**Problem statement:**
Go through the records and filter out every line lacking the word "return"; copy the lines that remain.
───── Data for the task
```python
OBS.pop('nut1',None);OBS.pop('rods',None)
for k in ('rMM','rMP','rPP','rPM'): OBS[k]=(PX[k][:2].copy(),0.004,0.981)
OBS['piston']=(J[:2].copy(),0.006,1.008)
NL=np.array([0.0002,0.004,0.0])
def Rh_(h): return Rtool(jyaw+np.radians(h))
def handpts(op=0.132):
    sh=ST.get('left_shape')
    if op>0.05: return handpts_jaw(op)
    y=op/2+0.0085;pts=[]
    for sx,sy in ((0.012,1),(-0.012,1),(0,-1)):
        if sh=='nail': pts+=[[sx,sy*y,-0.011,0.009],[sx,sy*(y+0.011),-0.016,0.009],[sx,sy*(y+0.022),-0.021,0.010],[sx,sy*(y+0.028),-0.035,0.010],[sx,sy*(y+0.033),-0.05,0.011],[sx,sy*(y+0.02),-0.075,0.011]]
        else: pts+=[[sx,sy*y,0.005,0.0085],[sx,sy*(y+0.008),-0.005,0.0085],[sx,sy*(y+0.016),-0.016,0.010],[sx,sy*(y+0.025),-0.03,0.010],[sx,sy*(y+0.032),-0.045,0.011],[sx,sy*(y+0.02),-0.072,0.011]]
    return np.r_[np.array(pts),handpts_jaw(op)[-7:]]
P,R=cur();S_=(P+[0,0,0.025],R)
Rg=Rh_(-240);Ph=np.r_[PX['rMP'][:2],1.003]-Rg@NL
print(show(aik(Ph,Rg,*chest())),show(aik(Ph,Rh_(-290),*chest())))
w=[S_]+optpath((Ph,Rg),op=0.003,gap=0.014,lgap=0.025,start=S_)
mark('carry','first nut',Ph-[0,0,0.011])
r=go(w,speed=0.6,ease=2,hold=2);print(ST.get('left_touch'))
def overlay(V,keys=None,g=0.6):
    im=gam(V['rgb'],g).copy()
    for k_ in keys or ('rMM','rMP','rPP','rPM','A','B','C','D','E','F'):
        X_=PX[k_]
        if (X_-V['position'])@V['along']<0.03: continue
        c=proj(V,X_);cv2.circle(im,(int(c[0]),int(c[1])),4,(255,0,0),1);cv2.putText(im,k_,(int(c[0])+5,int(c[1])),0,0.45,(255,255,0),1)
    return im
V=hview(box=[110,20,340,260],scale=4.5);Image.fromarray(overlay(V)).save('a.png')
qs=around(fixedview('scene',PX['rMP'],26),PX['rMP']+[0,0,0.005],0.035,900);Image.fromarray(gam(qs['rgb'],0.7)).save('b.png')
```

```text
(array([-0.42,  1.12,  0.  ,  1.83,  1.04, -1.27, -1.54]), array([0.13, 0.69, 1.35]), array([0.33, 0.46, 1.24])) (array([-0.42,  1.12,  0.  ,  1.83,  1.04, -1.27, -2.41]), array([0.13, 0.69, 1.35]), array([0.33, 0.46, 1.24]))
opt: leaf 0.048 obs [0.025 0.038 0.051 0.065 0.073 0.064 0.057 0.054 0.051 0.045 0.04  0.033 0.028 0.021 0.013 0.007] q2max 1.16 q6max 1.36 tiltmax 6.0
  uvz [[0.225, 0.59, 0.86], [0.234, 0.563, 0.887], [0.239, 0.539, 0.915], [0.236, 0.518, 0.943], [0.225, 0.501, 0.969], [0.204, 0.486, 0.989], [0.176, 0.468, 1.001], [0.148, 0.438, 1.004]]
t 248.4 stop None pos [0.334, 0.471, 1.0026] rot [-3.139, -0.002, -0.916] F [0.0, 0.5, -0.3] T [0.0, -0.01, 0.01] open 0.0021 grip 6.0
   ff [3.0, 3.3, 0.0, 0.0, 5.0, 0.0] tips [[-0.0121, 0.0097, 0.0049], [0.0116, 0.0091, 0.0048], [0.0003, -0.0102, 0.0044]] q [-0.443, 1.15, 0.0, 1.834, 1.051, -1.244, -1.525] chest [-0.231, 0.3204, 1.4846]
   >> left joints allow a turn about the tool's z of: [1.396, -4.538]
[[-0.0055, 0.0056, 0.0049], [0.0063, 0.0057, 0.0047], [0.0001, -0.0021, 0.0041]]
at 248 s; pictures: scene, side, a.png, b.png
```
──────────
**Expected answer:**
def Rh_(h): return Rtool(jyaw+np.radians(h))
    if op>0.05: return handpts_jaw(op)
    return np.r_[np.array(pts),handpts_jaw(op)[-7:]]
    return im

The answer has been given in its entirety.